"Namun, merupakan pandangan keliru jika menganggap penari seudati selain untuk seni, juga dapat digunakan untuk praktik perjantanan (pederasty), hubungan seksual antara pria dewasa dan anak laki-laki," tulisnya.
Selain di Aceh, Achmad juga memaparkan laporan dari pejabat kesehatan kolonial Julius Jacobs pada 1883 di Banyuwangi lewat tari Gandrung. Tarian itu berisi anak laki-laki berusia 10-12 tahun yang menari genit, dan disambut para laki-laki dewasa dengan mengikuti tarian, menciumi, dan memberi uang keping. Menurut Jacobs, praktik ini dianggap hal biasa bagi orang-orang Bali.
Meski sering identik dengan homoseksual, di mata hukum Hindia Belanda dan di Belanda sendiri, pedofilia berbeda dengan penyuka sesama jenis. Pedofilia pada Pasal 292 Wetboek van Strafrecht adalah mereka yang berhubungan seksual dengan anak di bawah umur 21 tahun. Kurang dari itu sudah dianggap sebagai tindak kriminal, bila tanpa ada hubungan pernikahan yang diatur UU dan peraturan adat.

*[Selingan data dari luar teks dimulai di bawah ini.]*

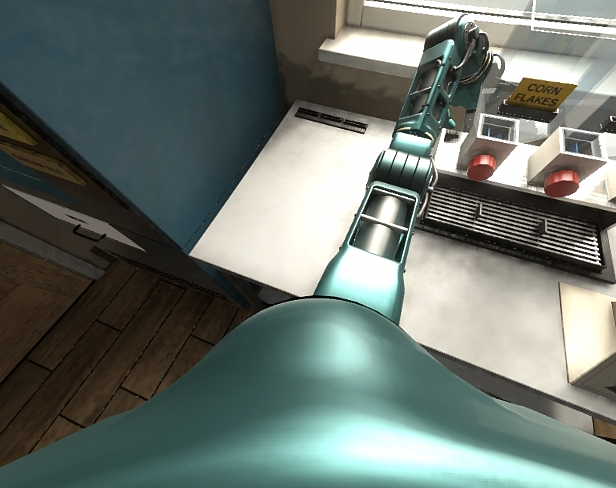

Baca Juga: Buku Harian Homoseksual dan Reserse Polisi Moral Zaman Hindia Belanda
Pada 1925, Achmad memaparkan, sejumlah kota membentuk zedenpolitie (polisi susila) yang menjadi bagian dari reserse kepolisian. Tujuannya adalah mencegah praktik asusila seperti pedofilia dan prostitusi.

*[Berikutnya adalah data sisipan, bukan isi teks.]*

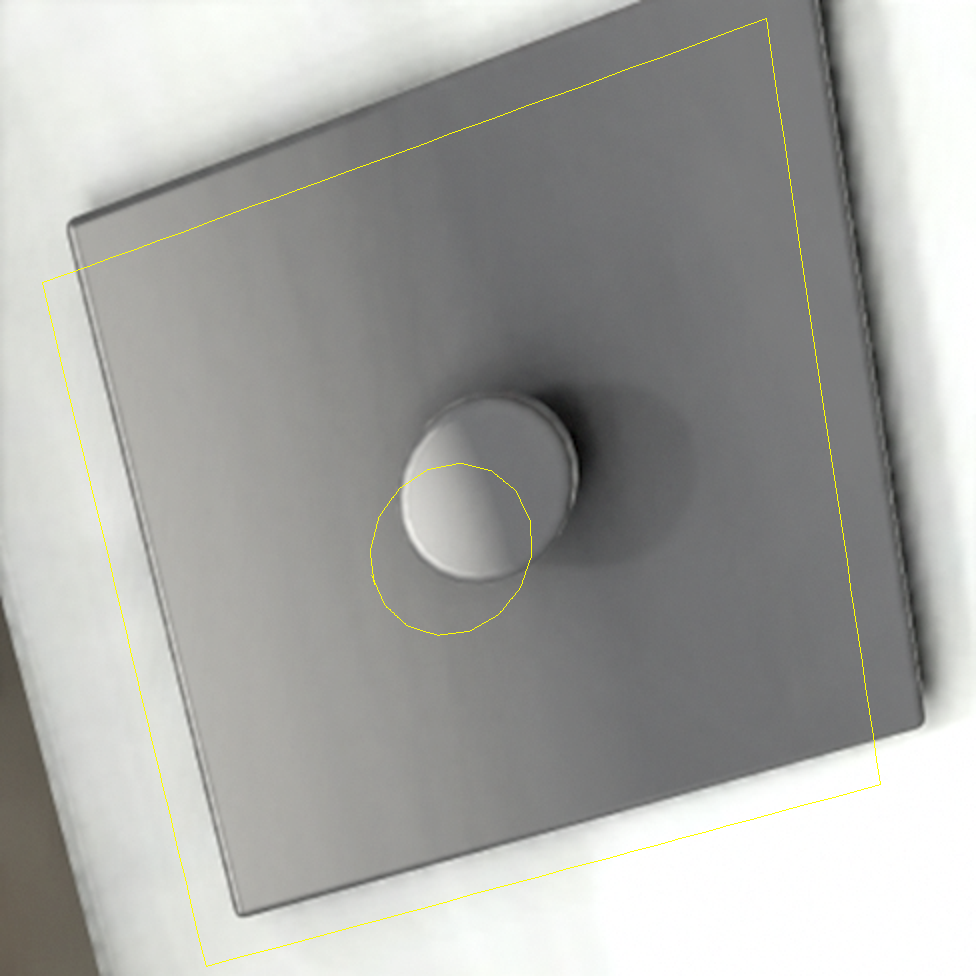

Di masa itu, anak laki-laki bahkan berkeliaran untuk melacurkan diri di jalanan kota dan menjadi target operasi polisi susila. Polisi susila sendiri bekerja sama dengan biro pemerintah di bidang pembernatasan perdagangan perempuan dan anak-anak, dan biro pengawasan pengeluaran ilegal Hindia Belanda.
"Pola, konteks, latar belakang, objek, serta reaksi menangani gejala tersebut mengensankan bahwa aksi kepolisian berkaitan dengan persaingan dan perebuatn kekuasaan," ungkap Achmad. "Pemicu utamanya kemungkinan bukan sekadar semangat untuk membersihkan moral masyarakat dari praktik penyimpangan perilaku seksual."